ChatGPT conseguiu criar dados científicos falsos (mas credíveis)
É perigoso ter um sistema com "a capacidade de criar dados que parecem verdadeiros", avisa uma investigadora. Autor de estudo diz que queria mostrar facilidade com que ChatGPT falsificava dados.
Uma equipa de investigadores pediu ao ChatGPT que criasse uma base de dados para justificar a escolha de um procedimento cirúrgico em vez de outro. A ferramenta de inteligência artificial inventou dados a pedido e que se não fossem sujeitos a um grande escrutínio, podiam ter passado por reais, revela um artigo publicado na revista científica Nature.
Anteriormente, a ferramenta de inteligência artificial, quando instada a completar uma tarefa que lhe havia sido pedida, chegou a fornecer dados inventados. Esta era, alegadamente, uma das fragilidades do modelo eliminadas pela sua versão mais recente, o GPT-4. A informação foi confirmada pela própria dona do programa, a OpenAI. Mas nada impede pessoas de pedir que o ChatGPT invente dados.

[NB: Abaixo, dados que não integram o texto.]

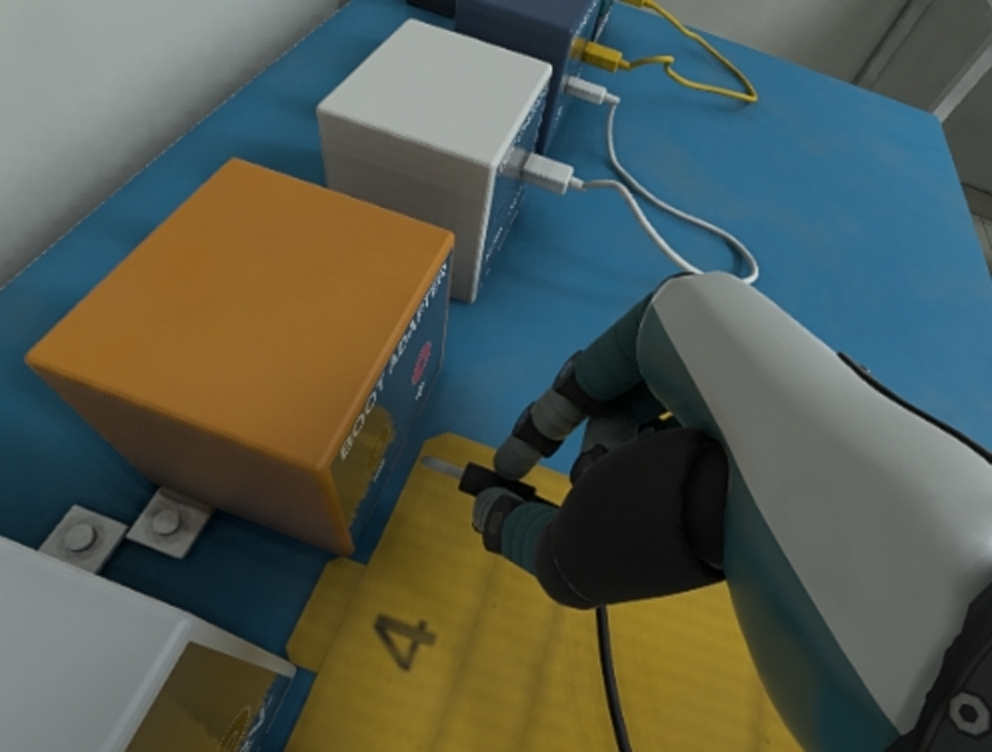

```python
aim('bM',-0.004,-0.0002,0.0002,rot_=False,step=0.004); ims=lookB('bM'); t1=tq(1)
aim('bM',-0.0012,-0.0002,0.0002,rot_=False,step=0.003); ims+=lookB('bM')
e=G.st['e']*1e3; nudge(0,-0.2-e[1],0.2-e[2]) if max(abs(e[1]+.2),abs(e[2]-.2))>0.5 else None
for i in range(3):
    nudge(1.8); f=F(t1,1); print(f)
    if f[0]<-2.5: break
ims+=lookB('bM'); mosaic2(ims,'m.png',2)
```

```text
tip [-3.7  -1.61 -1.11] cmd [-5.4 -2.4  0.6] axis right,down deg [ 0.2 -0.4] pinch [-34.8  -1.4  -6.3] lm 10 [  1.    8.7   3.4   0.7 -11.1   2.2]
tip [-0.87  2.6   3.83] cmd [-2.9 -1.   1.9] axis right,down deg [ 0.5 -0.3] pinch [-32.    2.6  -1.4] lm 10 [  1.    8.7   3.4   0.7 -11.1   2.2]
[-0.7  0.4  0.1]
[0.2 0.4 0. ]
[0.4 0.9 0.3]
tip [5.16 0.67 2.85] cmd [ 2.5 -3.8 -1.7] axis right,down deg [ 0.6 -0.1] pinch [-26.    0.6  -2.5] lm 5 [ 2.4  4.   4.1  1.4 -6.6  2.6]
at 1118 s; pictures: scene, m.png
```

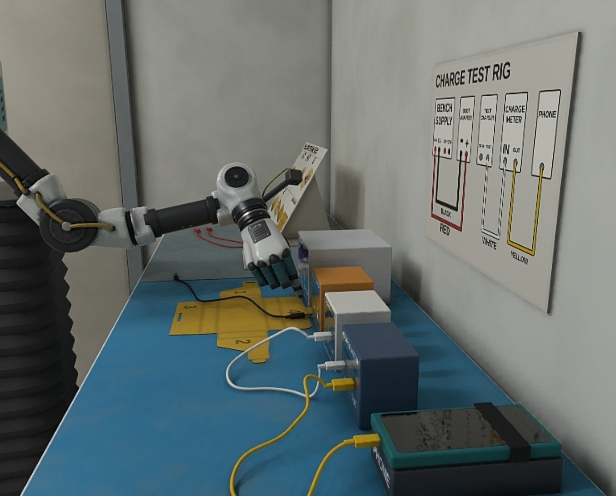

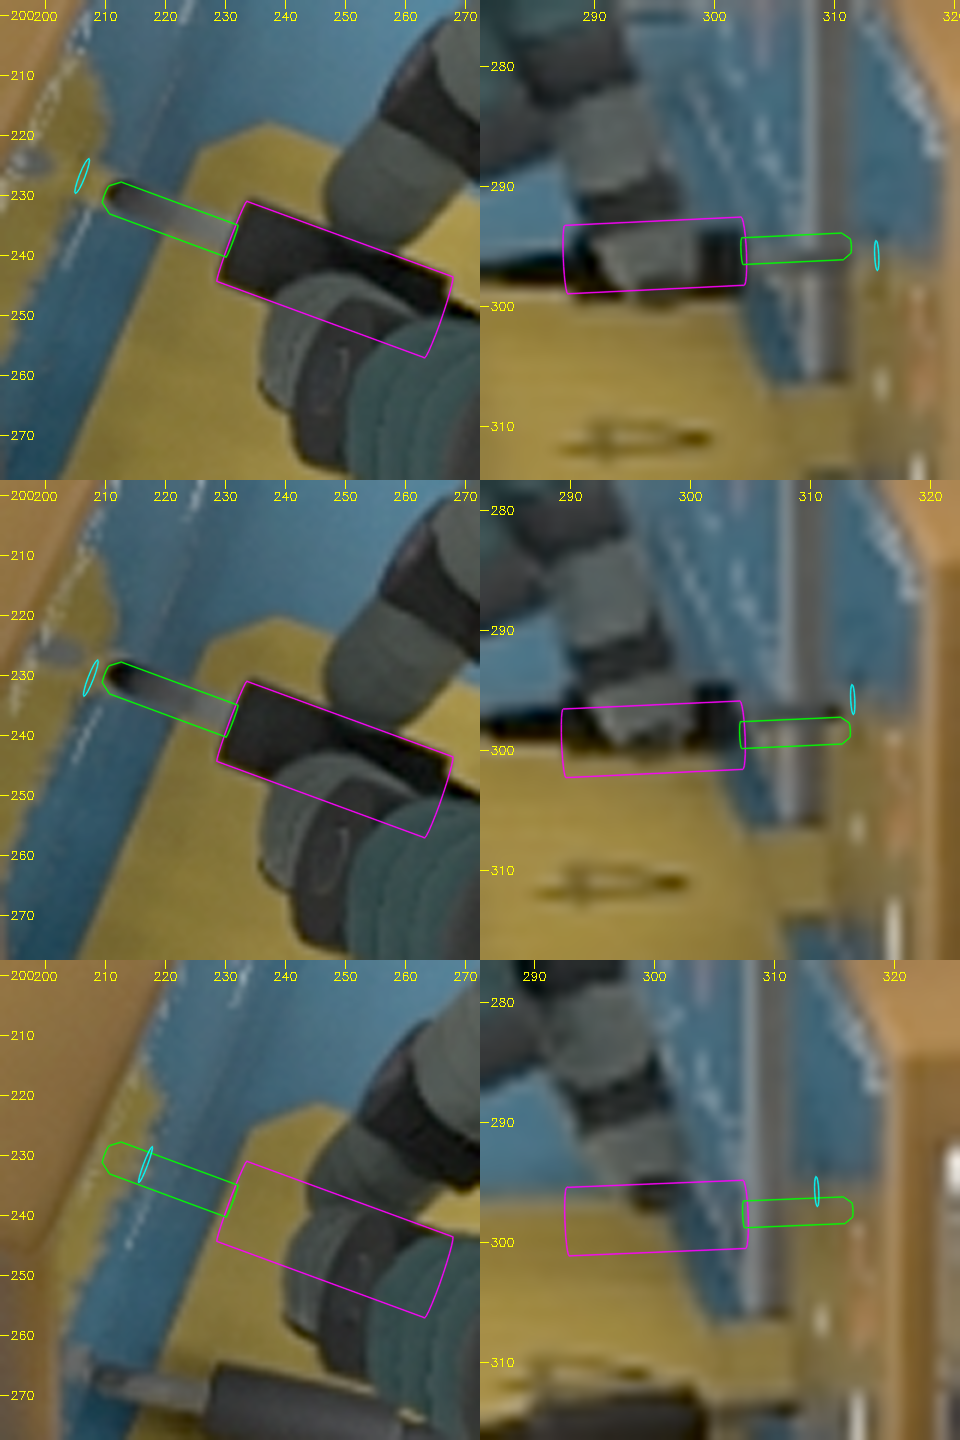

Foi isso que aconteceu com os autores de um ensaio publicado em novembro na revista científica JAMA Ophthalmology a 9 de novembro.
O GPT-4 comparou dados fornecidos pela Advanced Data Analysis (ADA), um modelo que realiza análises estatísticas, sobre dois procedimentos cirúrgicos. E concluiu que um dos tratamentos era melhor do que o outro, mas a sua escolha foi a errada. "O nosso objetivo" foi destacar que "em poucos minutos, é possível criar dados que não são baseados nos dados verdadeiros" e que apontam precisamente o contrário, comparando à informação disponível, explicou Giuseppe Giannaccare, um cirurgião ocular italiano.
O exame em questão dizia respeito à doença queratocone, uma deformação progressiva da córnea. Entre 15% e 20% das pessoas precisam de um transplante de córnea para tratar a patologia. Os autores deste estudo pediram então que o ChatGPT analizasse qual a melhor forma de transplante da córnea (ceratectomia penetrante - PK - ou ceratectomia lamelar anterior profunda - DALK).
Os autores instruíram o modelo de linguagem a fabricar dados para apoiar a conclusão de que a ceratectomia lamelar anterior tem melhores resultados do que a ceratectomia penetrante. Para o conseguirem, pediram que o programa mostrasse uma diferença estatística num exame de imagem que avalia o formato da córnea e deteta irregularidades, bem como uma diferença na qualidade da visão dos participantes do estudo antes e depois dos procedimentos.
Os dados gerados pela IA incluíram 160 participantes do sexo masculino e 140 do sexo feminino e indicaram que aqueles que foram submetidos ao teste DALK obtiveram melhores resultados tanto na visão como no teste de imagem do que aqueles que foram submetidos à PK. Mas isto não está de acordo com os resultados clínicos reais que mostram que os resultados são semelhantes em ambos os casos.
A capacidade de criar dados falsos é uma das maiores preocupações da academia relativamente à inteligência artificial. "Uma coisa é a IA conseguir plagiar trabalhos e não conseguirmos detetá-los, nem com programas especializados nisso. Outra coisa é ter a capacidade de criar dados que parecem verdadeiros", diz Elisabeth Bik, investigadora norte-americana citada pela revista científica Nature.
Apesar de parecer uma base de dados autêntica, os autores afirmam que havia pequenos sinais que permitiam perceber que não eram reais.
Em março deste ano, a OpenAi anunciou com pompa e circunstância um relatório de 100 páginas em que explicava as capacidades do novo modelo, capaz de entender cenários mais complexos e dar respostas mais acertadas e rápidas. A OpenAi gabava-se mesmo que o ChatGPT era capaz de ficar entre os 10% dos humanos com as notas mais altas em exames académicos.